Under the Obama administration, the implementation of the ACA was a key volley in the ruling elite’s social counterrevolution in health care. Sold as an expansion of health care, it was in fact aimed at limiting and rationing workers’ access to vital medical treatments and medicines as “unnecessary” and “lavish.” At the same time, through the universal mandate, it required individuals and families to purchase coverage from private health insurers under threat of tax penalties.
Both the Democrats and Republicans bemoan the high cost of health care in America. But the reality is that the high cost of health care—Americans pay on average $10,000 per person, per year—is not the result of actual spending on health care for workers and their families for vital treatments.

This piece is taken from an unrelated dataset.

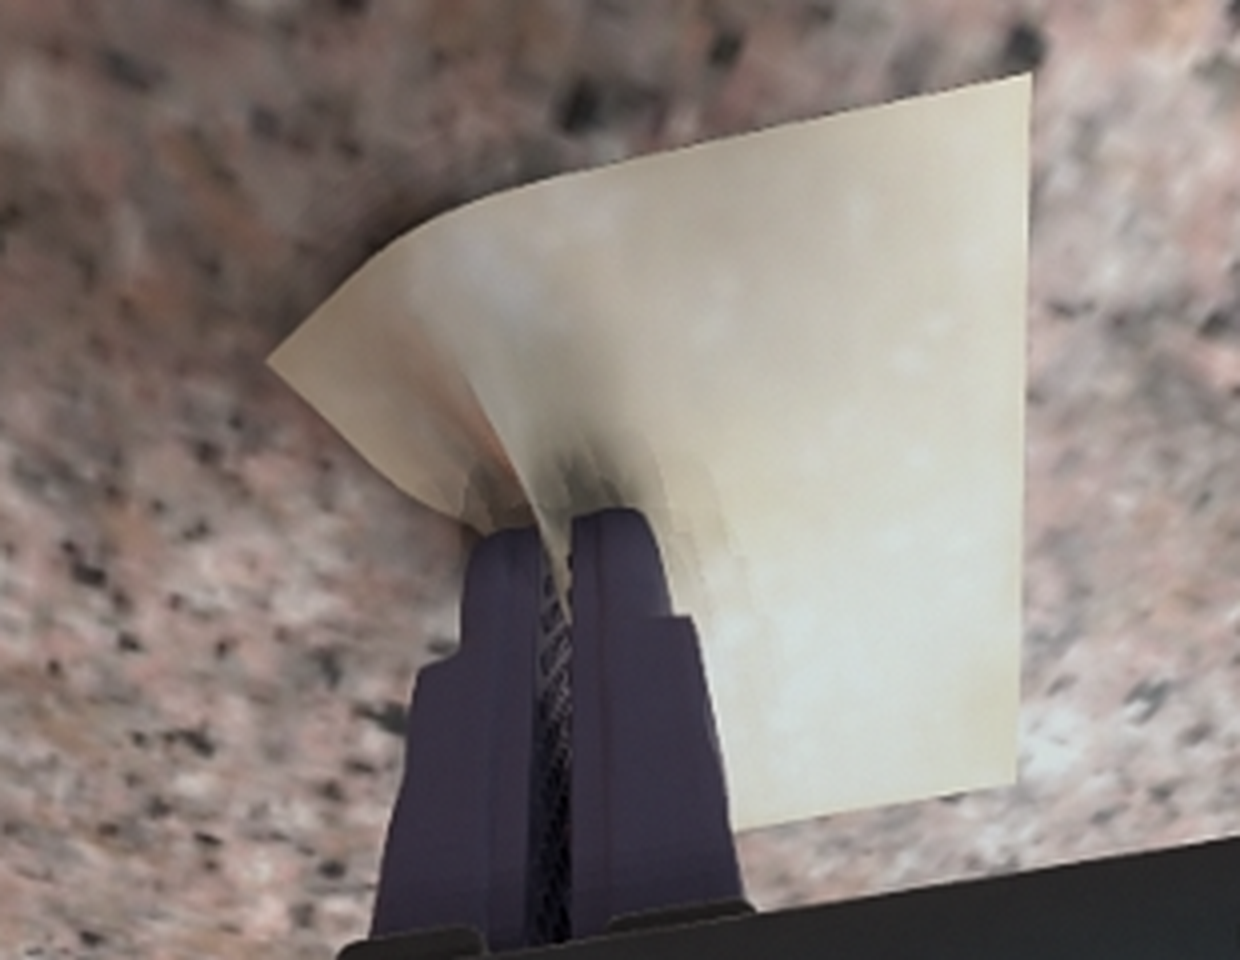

It is because the US leaves the vast majority of pricing for drugs, procedures and hospital stays in the hands of the private sector. While hospitals and drug companies charge outrageous prices, millions of people remain uninsured and untreated.
For the ruling class, the increasing number of deaths of working men, women and youth is a “cost of doing business.” Indeed, it is seen as a positive good, as early deaths mean fewer costs associated with caring for the elderly—and more resources to pump into the stock market.
The US health care crisis is a national emergency. The ruling classes of the world, moreover, look to the US as a model for their own ruthless assault on jobs and social programs. To address this crisis requires a frontal assault on the wealth of the corporate and financial elite.
The Socialist Equality Party calls for the expropriation of the wealth of the corporate and financial aristocracy, and the transformation of the giant drug and health care corporations into public utilities, run on the basis of social need. The vast resources currently monopolized by the top one percent must be made available to finance a universal health care system, in which everyone has access to high-quality care as a basic social right.
Such a social and economic reorganization requires the building of a mass movement of the working class, in opposition to both Democrats and Republicans, uniting workers of all races and nationalities in a fight against the capitalist profit system.